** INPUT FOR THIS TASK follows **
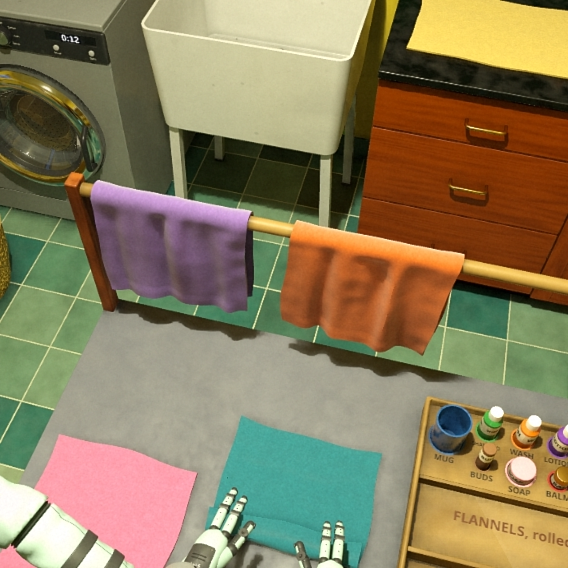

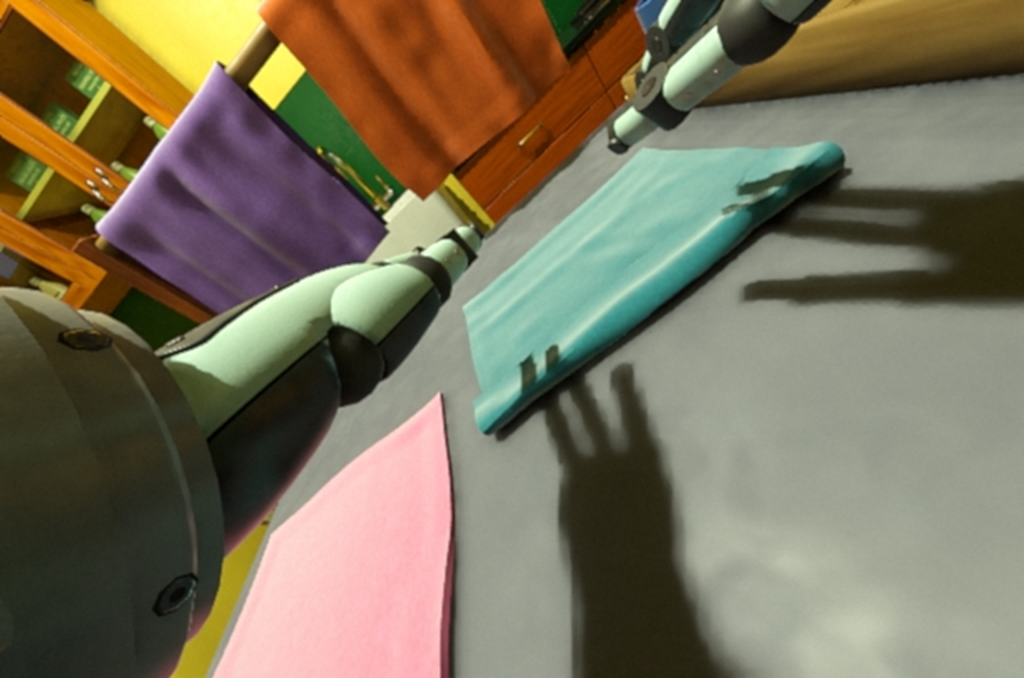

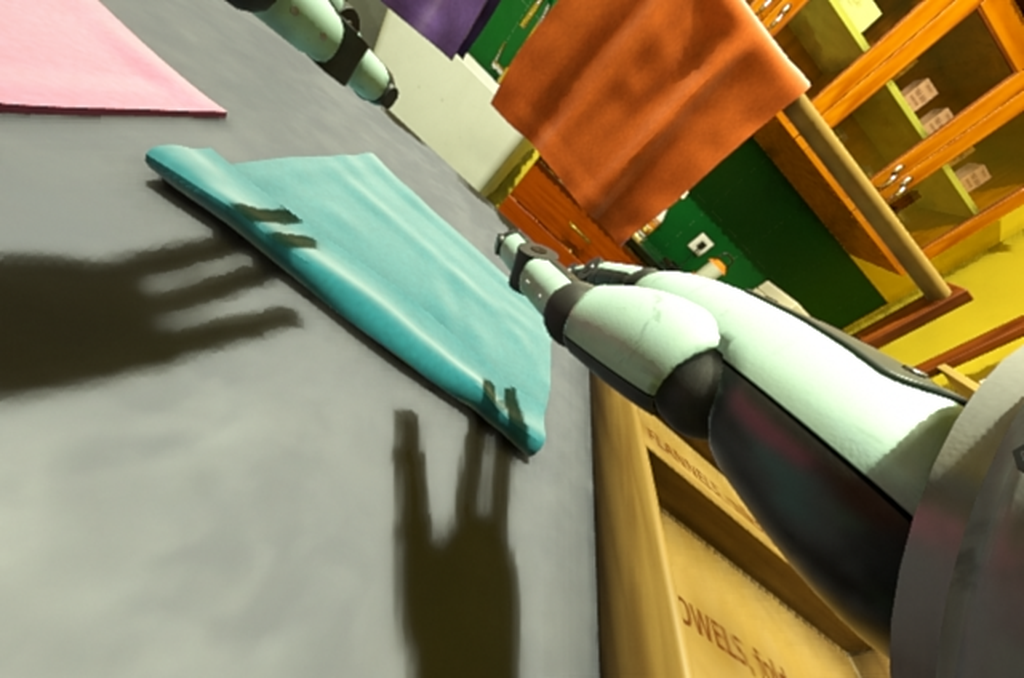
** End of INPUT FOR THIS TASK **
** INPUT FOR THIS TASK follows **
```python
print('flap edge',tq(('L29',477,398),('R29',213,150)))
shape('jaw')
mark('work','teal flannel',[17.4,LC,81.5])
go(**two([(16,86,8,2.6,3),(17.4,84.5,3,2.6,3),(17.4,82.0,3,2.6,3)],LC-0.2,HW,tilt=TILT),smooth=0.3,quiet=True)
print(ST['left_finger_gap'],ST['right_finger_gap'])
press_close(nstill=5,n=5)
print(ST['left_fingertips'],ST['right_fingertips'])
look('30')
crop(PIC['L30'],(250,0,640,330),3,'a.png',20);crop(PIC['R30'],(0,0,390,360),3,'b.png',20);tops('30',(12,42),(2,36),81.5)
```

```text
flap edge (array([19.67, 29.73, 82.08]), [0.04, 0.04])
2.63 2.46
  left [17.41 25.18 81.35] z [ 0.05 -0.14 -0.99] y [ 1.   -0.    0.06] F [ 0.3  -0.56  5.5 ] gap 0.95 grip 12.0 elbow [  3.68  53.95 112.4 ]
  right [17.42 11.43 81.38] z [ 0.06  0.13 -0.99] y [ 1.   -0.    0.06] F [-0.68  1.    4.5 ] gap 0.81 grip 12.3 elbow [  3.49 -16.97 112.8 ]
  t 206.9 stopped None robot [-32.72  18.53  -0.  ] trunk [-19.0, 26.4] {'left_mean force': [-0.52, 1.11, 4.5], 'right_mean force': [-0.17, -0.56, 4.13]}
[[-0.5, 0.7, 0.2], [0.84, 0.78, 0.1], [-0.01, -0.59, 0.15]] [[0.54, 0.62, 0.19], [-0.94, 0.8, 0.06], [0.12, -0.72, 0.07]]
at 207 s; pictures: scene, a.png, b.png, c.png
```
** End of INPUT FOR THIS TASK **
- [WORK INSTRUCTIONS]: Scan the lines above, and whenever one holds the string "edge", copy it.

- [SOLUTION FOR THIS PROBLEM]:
print('flap edge',tq(('L29',477,398),('R29',213,150)))
flap edge (array([19.67, 29.73, 82.08]), [0.04, 0.04])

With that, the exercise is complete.